Potential difference: It is the difference in charge carriers' energy between two places in a circuit.

Potential differences can be produced in a variety of ways, including:

Rubbing certain types of materials against each other:

  1. When two compatible materials (such as hair and a comb, wool, and wax, or silk and glass) are rubbed together, the physical energy used in the rubbing takes electrons from one of the materials and transfers them to the other.
  2. That is the grace of the law of energy conservation. As a result, there is an imbalance of charges between the two materials, which can be thought of as potential energy. In other words, the energy you spend to rub the materials becomes electric potential energy in the end.
  3. Voltage, which technically is a measure of potential energy per unit charge of electrons or something a physicist would call specific potential energy, can be used to express this potential energy stored in the form of an electric charge imbalance and capable of inducing electrons to flow through a conductor.

Chemical reactions:

Battery:

  1. Once more, the battery's chemical energy is transformed into electric potential energy.
  2. Two electrodes are always spaced apart in electrochemical cells (batteries). An electrolyte, an ionic liquid that conducts electricity, is placed between the electrodes.
  3. Electrons can flow out of one electrode, the anode. They are received by the cathode, the other. The specific components that make up the anode, cathode, and electrolytes, such as zinc and copper, store the energy.
  4. The combined impact of the chemical reactions occurring between the anode and the cathode, assuming the battery has obtained its charged condition either by recharging or manufacturing (non-rechargeable battery), discharges electricity. During discharge, two or more ions from the electrolyte mix with the anode to form a compound and release one or more electrons.

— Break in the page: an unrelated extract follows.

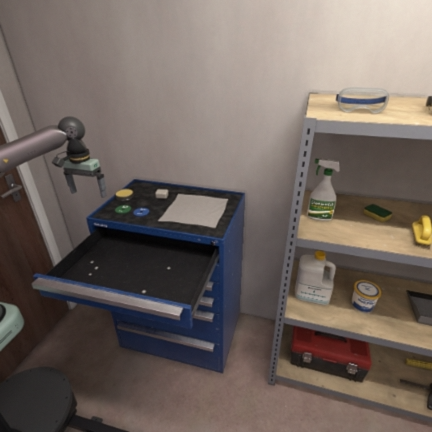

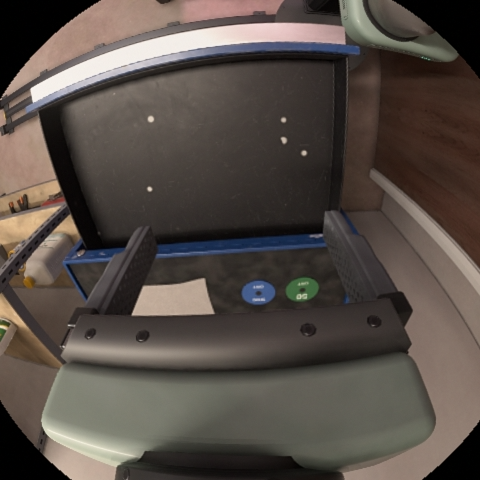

The material the cathode is constructed of, ions, and free electrons mix to generate compounds as the cathode goes through a reduction reaction concurrently.
  5. Simply put, the chemical reaction at the anode releases electrons, whereas the process at the cathode absorbs them. When the electrolyte connects the anode and cathode to an external electrical circuit, two simultaneous reactions begin.
  6. The cell operates by releasing electrons at the anode, which then go through the external electrical connection and perform chemical reactions at the cathode.
  7. The cell can continue to discharge until one or both electrodes run out of the chemicals required for their respective processes.
  8. This indicates that a primary cell is no longer working but simply that a secondary cell needs to be recharged.
  9. The chemical reactions are compelled into reverse until the cell is recharged by an external source of direct electrical current that delivers electrons to the anode and takes them from the cathode.